Vô Vicêncio, ex-escravo liberto com crises que iam do choro ao riso sem razão, provocados pela condição miserável e por nunca ter se tornado livre de fato, sufoca sua esposa até a morte em meio a uma das muitas ausências nervosas, que serão herdadas por Ponciá. O velho escravo é incompreendido e, por vezes, odiado pelo filho, também nascido e criado na roça, sem conhecer outra vida que não a do trabalho na terra. Vô Vicêncio é presença marcante em toda a narrativa, ora na lembrança física de Ponciá Vicêncio, ora em espírito que se faz presente para a moça. A semelhança de comportamento com a menina funciona como  a guarda da memória da família Vicêncio e da sua ancestralidade negra que, de forma alegórica, Conceição Evaristo reconstrói como a busca de construção emocional e psíquica.

O pai de Ponciá também não tem nome. Por esse traço, é evidenciada a característica tão brasileira dos muitos filhos de mães, mas pais desconhecidos, embora a história de Maria Vicêncio seja de um amor harmonioso. Percebe-se que as identidades dos homens negros nascidos livres estão aferradas ao passado de exploração escrava, resultando na semiescravidão moderna, reforçada pelo pavor generalizado sobre o monstro chamado cidade que engole a todos os saídos do povoado.

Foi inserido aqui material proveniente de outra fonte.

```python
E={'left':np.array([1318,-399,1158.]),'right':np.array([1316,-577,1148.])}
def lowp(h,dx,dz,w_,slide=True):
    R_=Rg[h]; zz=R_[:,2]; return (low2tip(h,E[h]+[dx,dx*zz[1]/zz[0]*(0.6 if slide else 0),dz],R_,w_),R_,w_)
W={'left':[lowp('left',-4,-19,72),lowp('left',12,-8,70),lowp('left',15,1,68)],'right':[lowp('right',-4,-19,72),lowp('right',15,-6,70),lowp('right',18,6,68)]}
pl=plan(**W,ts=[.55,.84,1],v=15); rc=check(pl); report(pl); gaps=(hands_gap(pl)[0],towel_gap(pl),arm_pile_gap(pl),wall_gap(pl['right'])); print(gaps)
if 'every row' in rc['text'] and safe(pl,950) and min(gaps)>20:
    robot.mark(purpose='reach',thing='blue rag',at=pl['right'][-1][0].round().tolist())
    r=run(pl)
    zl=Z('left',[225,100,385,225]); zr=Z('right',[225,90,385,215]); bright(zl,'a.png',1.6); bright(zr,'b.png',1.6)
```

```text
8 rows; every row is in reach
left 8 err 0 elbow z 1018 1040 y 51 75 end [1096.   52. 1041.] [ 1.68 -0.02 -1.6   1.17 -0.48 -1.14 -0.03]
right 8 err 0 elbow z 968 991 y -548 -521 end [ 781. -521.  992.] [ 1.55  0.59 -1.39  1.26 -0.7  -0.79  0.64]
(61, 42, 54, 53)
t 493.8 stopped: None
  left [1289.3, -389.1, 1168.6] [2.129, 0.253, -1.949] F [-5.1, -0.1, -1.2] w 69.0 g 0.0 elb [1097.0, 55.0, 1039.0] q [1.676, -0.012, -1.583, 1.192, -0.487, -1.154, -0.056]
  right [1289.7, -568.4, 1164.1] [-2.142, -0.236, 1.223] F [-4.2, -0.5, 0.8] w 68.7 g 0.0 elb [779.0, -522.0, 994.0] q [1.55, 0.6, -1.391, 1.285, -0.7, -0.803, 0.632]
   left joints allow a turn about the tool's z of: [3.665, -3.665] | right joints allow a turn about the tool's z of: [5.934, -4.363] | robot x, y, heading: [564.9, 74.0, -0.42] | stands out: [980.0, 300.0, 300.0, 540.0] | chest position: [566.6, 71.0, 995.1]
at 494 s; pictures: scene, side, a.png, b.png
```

Luandi Vicêncio, irmão de Ponciá, movido pela coragem da irmã e sob a justificativa de procurá-la na cidade, também abandona o povoado. Os desejos de Luandi vão se desenhando à medida que as oportunidades surgem. O jovem desejará a farda envergada por Soldado Nestor – um preto de farda! – símbolo de poder, de ascensão e reconhecimento que Luandi só compreenderá inútil ao descobrir-se a si mesmo. Desejará um amor que lhe será roubado por outro preto – o cafetão Negro Climério. No cortiço-puteiro, a figura central de Biliza-estrela transita entre os dois homens, um amado, outro que detém a poder de exploração de seu corpo e, entre o amor e a propriedade, vencerá a segunda, reproduzindo em Biliza os inúmeros feminicídios de que temos notícias todos os dias. A dor maior, no entanto, está implícita na rivalidade de seres irmãos em suas origens, que até têm nomes, mas que não conseguem estabelecer laços fraternos dadas as agruras e hierarquias que lhes são impostas por um mundo de convenções e costumes brancos.

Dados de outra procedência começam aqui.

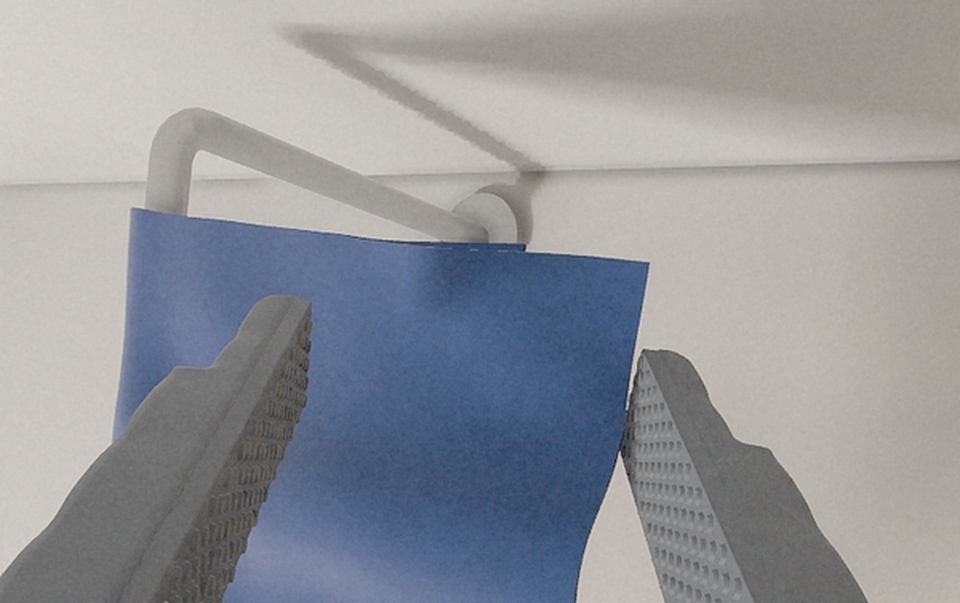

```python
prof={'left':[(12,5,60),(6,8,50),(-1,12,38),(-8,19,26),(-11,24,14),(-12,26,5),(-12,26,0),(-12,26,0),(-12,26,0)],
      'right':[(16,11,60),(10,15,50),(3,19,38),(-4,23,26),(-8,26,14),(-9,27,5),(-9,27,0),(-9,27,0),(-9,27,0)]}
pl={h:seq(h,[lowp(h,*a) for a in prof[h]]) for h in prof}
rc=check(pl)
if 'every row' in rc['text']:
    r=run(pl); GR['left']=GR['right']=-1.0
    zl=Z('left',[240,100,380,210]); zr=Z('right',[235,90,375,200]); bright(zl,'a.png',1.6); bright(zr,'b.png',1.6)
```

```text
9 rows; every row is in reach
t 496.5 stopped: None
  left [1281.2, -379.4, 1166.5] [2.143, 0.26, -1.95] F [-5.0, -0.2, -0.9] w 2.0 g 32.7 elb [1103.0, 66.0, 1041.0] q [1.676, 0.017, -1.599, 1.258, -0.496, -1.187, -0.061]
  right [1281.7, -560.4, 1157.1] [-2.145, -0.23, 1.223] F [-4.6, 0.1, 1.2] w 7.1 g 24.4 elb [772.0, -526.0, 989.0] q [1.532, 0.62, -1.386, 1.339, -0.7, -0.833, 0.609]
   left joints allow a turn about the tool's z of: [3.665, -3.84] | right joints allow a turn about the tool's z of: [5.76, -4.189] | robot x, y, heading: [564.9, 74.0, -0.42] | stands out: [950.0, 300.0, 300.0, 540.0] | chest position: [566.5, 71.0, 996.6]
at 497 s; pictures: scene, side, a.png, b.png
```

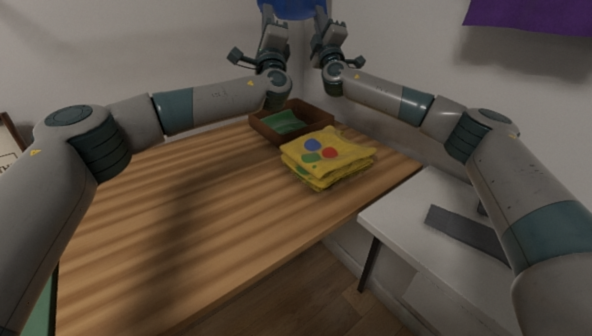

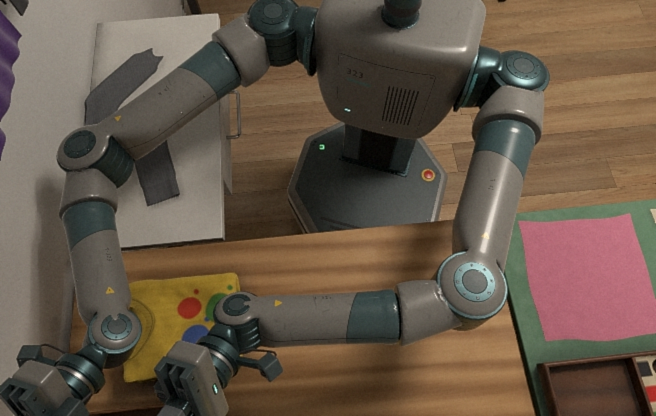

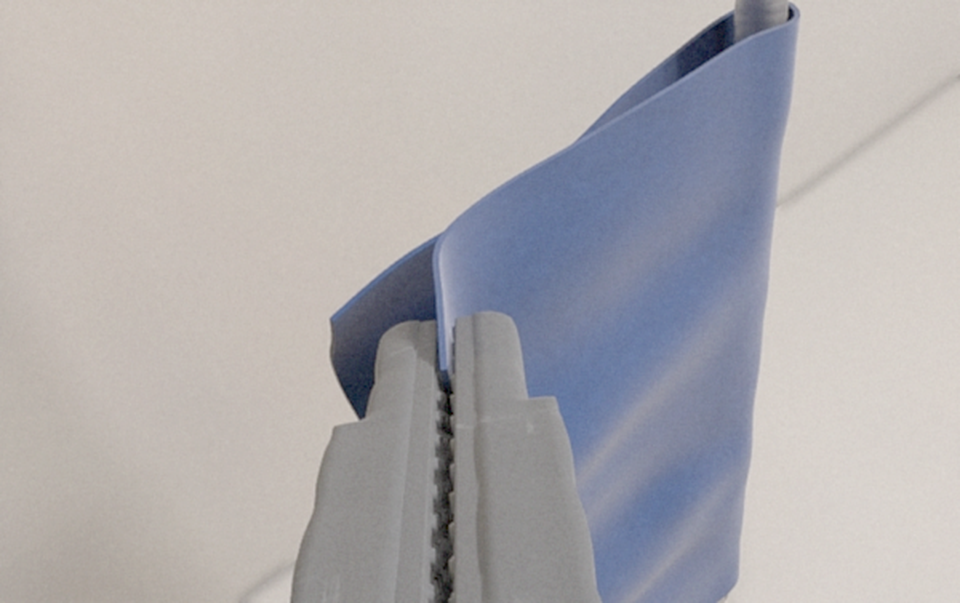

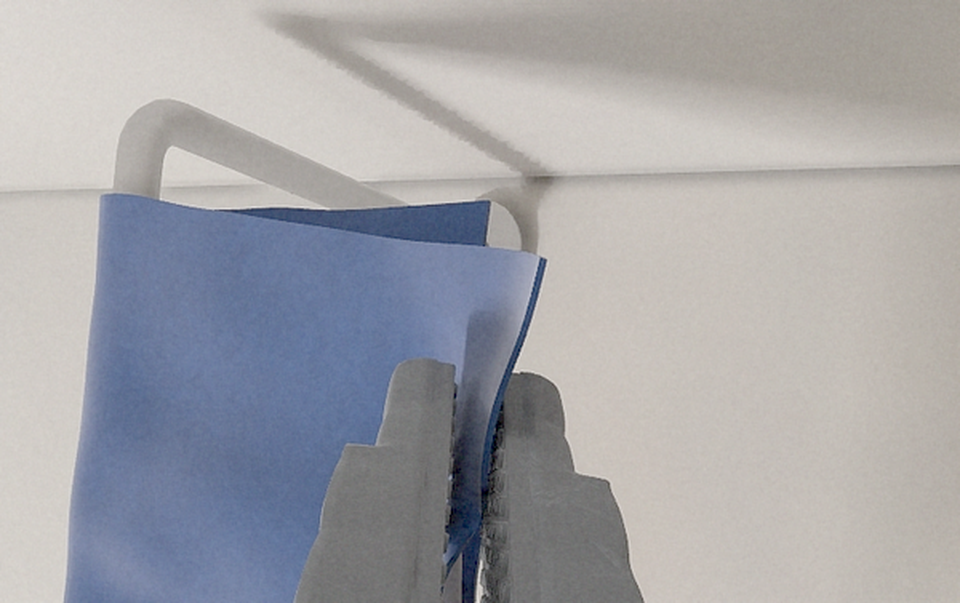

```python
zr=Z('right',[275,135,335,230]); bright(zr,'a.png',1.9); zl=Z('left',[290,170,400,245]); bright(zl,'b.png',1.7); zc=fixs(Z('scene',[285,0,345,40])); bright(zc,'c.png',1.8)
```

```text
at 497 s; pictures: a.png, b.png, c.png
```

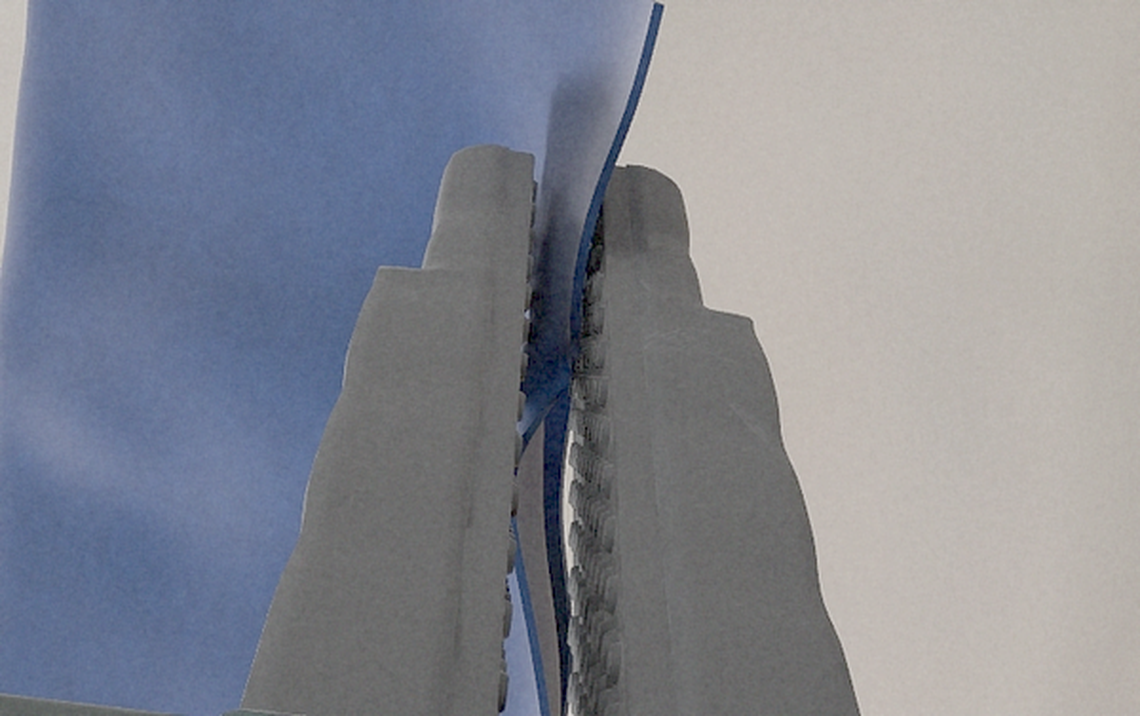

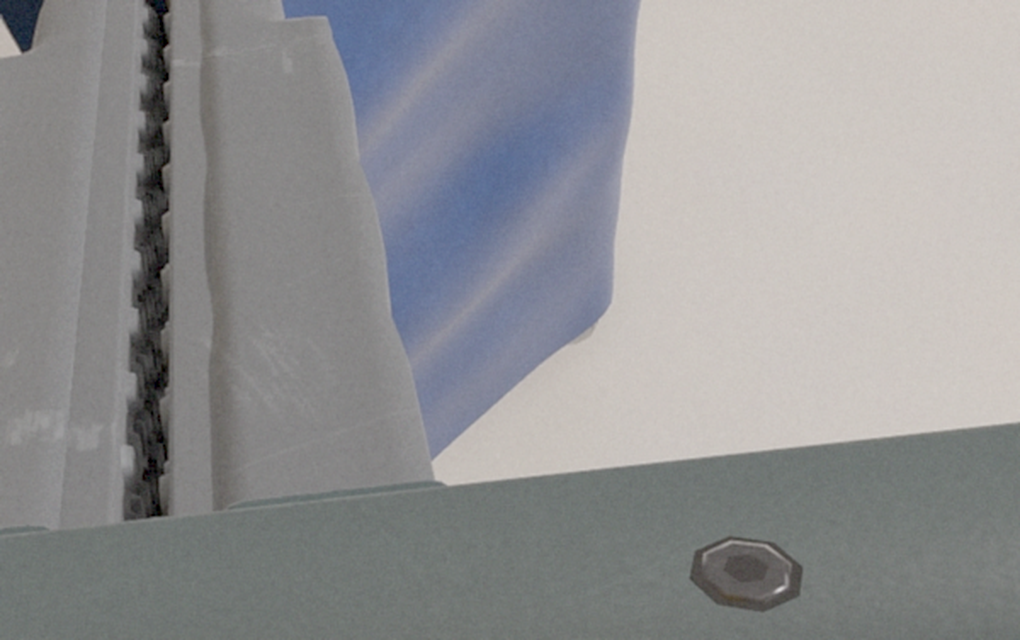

Em Maria Vicêncio, a mãe, encontramos a pedra angular da família. Ela deixa os filhos partirem em busca daquilo que pensam ser sonhos, mas quando muito são ilusões vazias para, do alto de sua sabedoria ancestral de mulher espiritualizada, buscar os cacos alquebrados, juntando-os, revigorando-os e trazendo-os de volta à unidade da família negra que, com todas as dificuldades impostas pela estrutura racista brasileira, é o núcleo de força para o qual convergem as histórias narradas.

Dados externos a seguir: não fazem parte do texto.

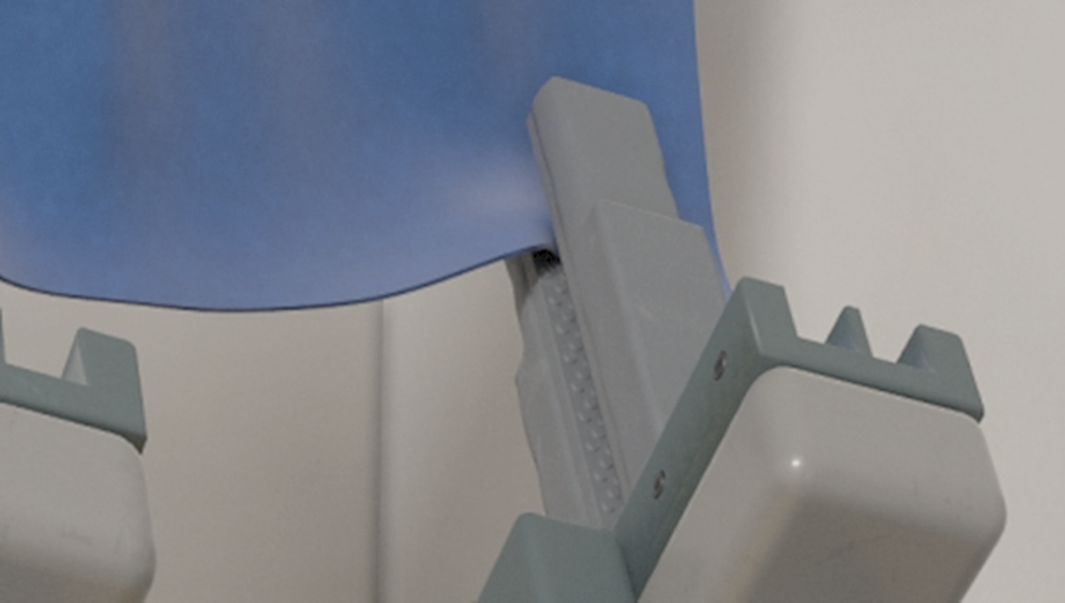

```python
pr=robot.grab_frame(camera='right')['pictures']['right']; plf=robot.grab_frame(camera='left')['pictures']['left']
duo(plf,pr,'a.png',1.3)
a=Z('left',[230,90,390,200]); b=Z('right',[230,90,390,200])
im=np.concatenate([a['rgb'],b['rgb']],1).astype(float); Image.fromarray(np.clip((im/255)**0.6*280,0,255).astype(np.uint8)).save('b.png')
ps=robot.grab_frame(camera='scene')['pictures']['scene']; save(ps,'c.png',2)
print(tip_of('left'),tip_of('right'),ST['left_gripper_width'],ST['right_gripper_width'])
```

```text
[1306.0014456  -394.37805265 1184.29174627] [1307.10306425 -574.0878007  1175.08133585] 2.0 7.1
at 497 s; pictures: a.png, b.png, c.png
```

Este romance, lançado em 2003, pela editora Mazza, e reeditado em 2017 pela Pallas Editora, não é uma leitura de varanda, nem para deleite puro da simples fruição. Ponciá Vicêncio nos obriga a viver sua vida, ver pelos seus olhos, sentir suas dores, viver suas perdas e seus ganhos, ter as suas esperanças, pasmar na janela à espera do passado e Conceição Evaristo aplacará a angústia do leitor pessimista. Uma narrativa de pretos, contada por pretos do ponto de vista da verdadeira História da realidade negra. Com H maiúsculo.

* Cláudia Oliveira é pesquisadora (e amante) das Literaturas africanas de expressão portuguesa, brasileira e afro-brasileira e das relações étnico-raciais no Brasil. É professora da educação básica, dedicando-se à formação de leitores.